The federal New Democrats have rejected the first draft of the Liberals' pharmacare legislation, in what the health minister describes as "extremely fluid" negotiations over the highly anticipated bill.

The Liberals promised to table pharmacare legislation this fall as part of the supply-and-confidence deal the government struck with the NDP.

That deal calls for "progress toward a universal national pharmacare program" and the passage of initial legislation before the end of the year. But NDP health critic Don Davies says the first draft of the bill didn't meet expectations.

"It doesn't meet the New Democrats' red lines at this point," Davies said in an interview. "We're waiting for a next draft to come to us."

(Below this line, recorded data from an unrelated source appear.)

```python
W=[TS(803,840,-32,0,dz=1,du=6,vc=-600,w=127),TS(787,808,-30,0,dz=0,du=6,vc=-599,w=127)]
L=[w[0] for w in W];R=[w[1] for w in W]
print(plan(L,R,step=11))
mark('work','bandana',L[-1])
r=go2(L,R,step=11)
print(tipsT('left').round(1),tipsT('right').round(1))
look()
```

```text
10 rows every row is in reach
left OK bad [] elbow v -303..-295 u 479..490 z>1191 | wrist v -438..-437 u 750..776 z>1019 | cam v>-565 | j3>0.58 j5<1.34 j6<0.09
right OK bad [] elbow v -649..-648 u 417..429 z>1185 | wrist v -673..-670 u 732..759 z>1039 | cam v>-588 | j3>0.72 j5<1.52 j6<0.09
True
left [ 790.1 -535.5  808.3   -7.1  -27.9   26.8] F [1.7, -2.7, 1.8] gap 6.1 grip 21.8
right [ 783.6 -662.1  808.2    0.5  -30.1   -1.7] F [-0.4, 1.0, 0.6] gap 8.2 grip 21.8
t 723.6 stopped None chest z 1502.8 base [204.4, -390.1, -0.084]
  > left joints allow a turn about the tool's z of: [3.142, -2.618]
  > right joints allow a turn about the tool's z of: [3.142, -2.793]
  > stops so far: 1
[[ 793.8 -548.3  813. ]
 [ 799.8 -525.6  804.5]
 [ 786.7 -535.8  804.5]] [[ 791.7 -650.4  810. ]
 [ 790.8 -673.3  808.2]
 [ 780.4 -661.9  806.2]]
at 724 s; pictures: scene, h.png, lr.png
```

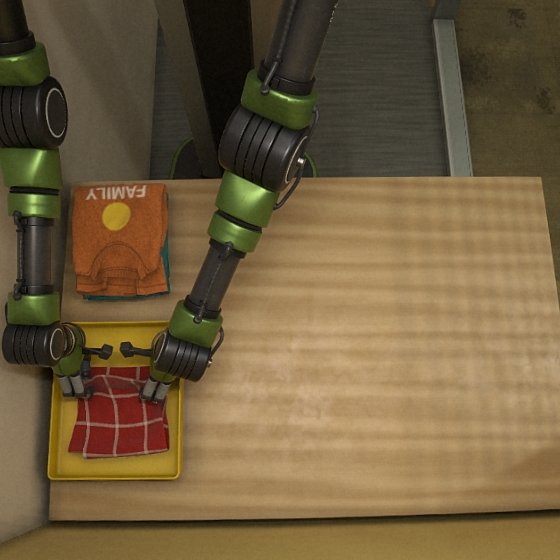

Davies said the NDP will accept nothing less than a commitment to pharmacare paid for and administered through the public single-payer system, though it doesn't have to happen all at once.

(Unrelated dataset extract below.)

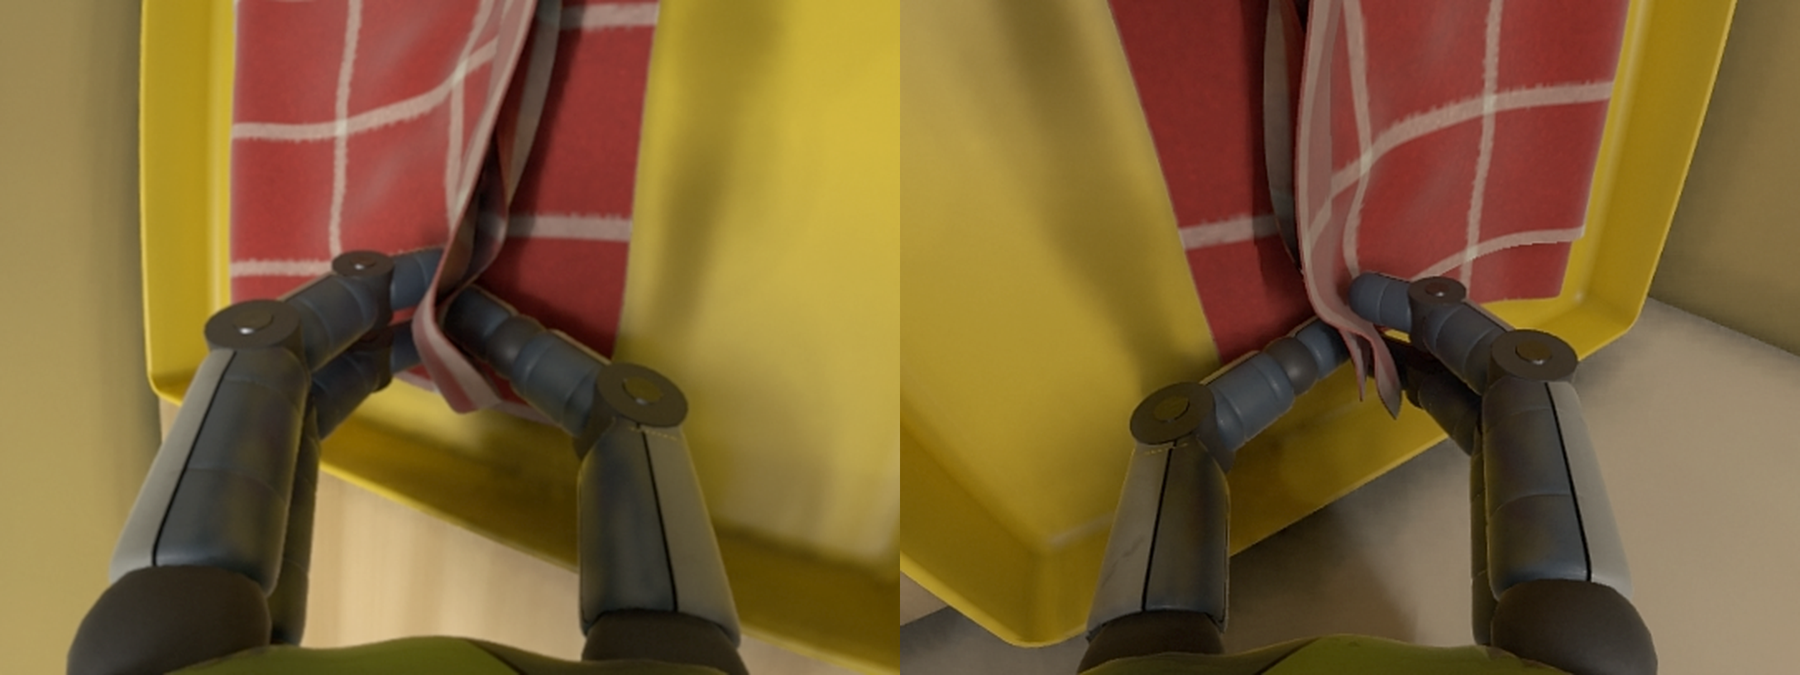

The NDP would be willing to start with essential medicines and expand from there, he said, but wants to see the timelines enshrined in the legislation.

Health Minister Mark Holland would not say whether the coming legislation would commit to any particular model, because the situation could change by the time the bill is tabled.

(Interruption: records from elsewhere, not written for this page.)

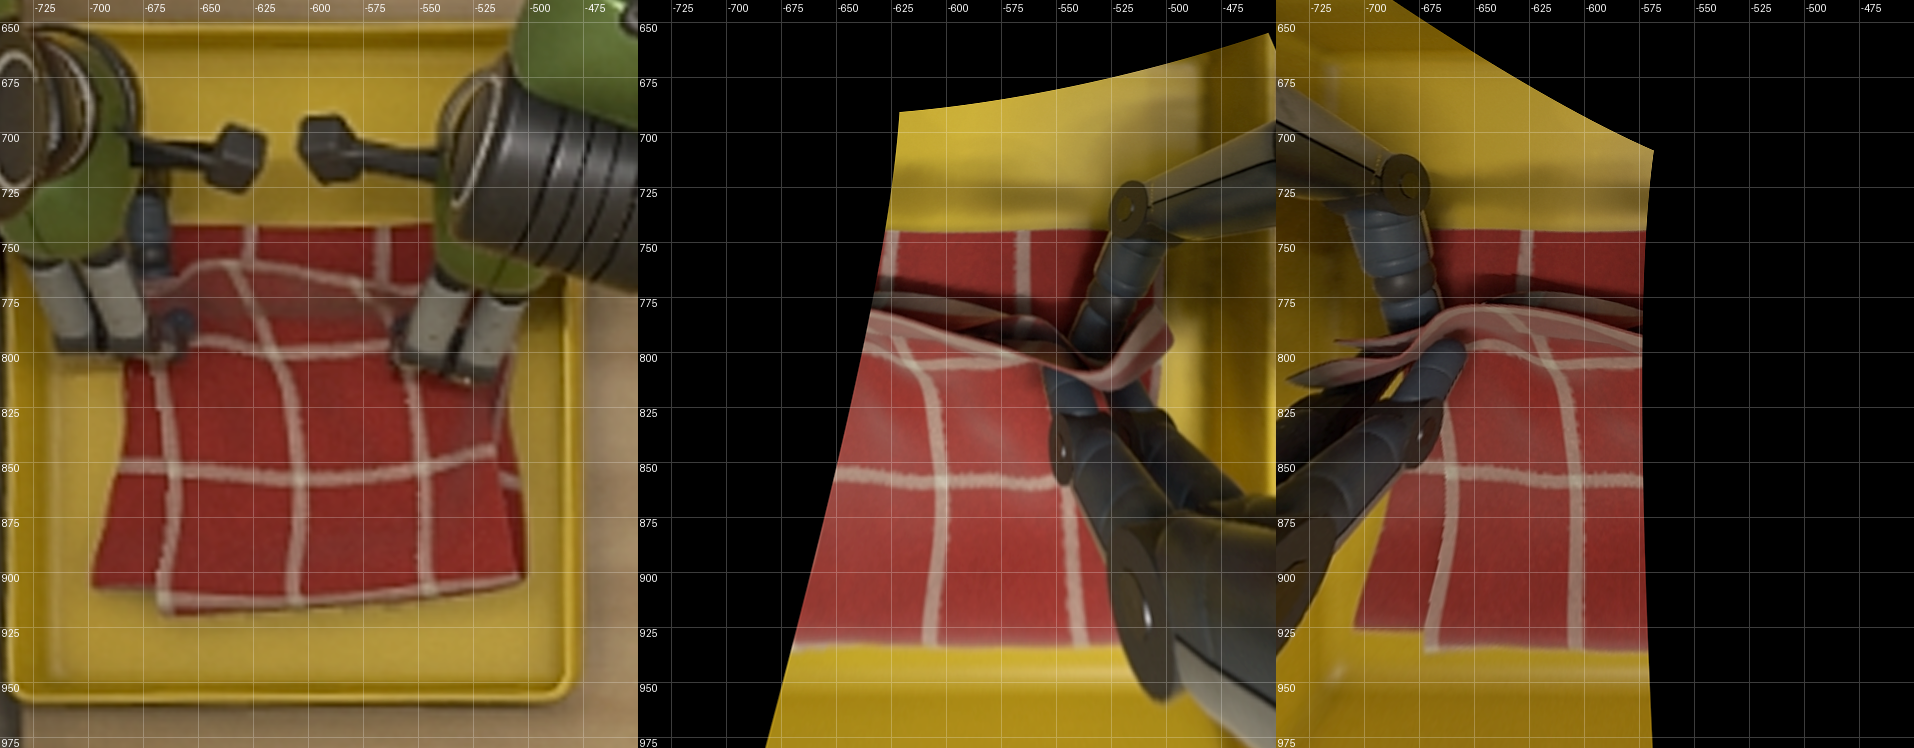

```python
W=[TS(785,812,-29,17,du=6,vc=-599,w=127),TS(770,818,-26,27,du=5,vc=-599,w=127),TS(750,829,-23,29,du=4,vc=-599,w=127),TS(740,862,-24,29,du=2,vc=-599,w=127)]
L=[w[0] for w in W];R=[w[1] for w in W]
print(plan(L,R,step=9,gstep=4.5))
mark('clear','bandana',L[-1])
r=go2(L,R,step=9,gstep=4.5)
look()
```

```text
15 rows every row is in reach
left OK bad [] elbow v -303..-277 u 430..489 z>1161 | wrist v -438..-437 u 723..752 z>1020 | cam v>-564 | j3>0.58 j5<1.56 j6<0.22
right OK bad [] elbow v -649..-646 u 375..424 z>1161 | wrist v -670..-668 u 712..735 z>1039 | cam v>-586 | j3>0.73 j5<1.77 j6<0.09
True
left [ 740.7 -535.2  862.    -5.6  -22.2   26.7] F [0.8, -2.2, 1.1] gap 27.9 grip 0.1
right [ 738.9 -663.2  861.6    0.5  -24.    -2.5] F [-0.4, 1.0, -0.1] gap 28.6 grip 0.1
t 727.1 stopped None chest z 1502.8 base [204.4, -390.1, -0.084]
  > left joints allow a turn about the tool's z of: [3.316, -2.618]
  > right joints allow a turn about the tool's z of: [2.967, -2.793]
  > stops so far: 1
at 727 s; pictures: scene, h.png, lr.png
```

Holland said he's been speaking with the NDP about what is possible, both in terms of the legislation and other promised progress on pharmacare, including a national list of drugs and the formation of a new drug agency to negotiate drug prices on behalf of Canadians.

"That process is moving back and forth, and it's extremely fluid, and it's changing with every conversation that we have," Holland said in an interview.

'Extremely fluid': #Liberals and #NDP haven't yet agreed on promised #pharmacare bill. #CDNPoli

Whatever the government eventually lands on, he said the legislation will serve as a foundation for national pharmacare and will not reflect the final version of the program.

"What we announce will certainly not be the end of the story," Holland said. "When we get that work done and that foundation right, it means everything else can go up more quickly thereafter."

There's a wide spectrum of options the government could consider when drafting the legislation, from the NDP's vision for a single-payer system to a vaguely worded piece of legislation that makes no mention of how pharmacare will be achieved.

The Liberals could also consider a program that only offers coverage to people with low incomes who aren't already insured, as it has with its upcoming dental care plan.

But when the Liberals tasked an advisory council to figure out the best option in 2019, a single-payer system was the obvious choice, said Dr. Eric Hoskins, who chaired the committee that wrote the definitive pharmacare report.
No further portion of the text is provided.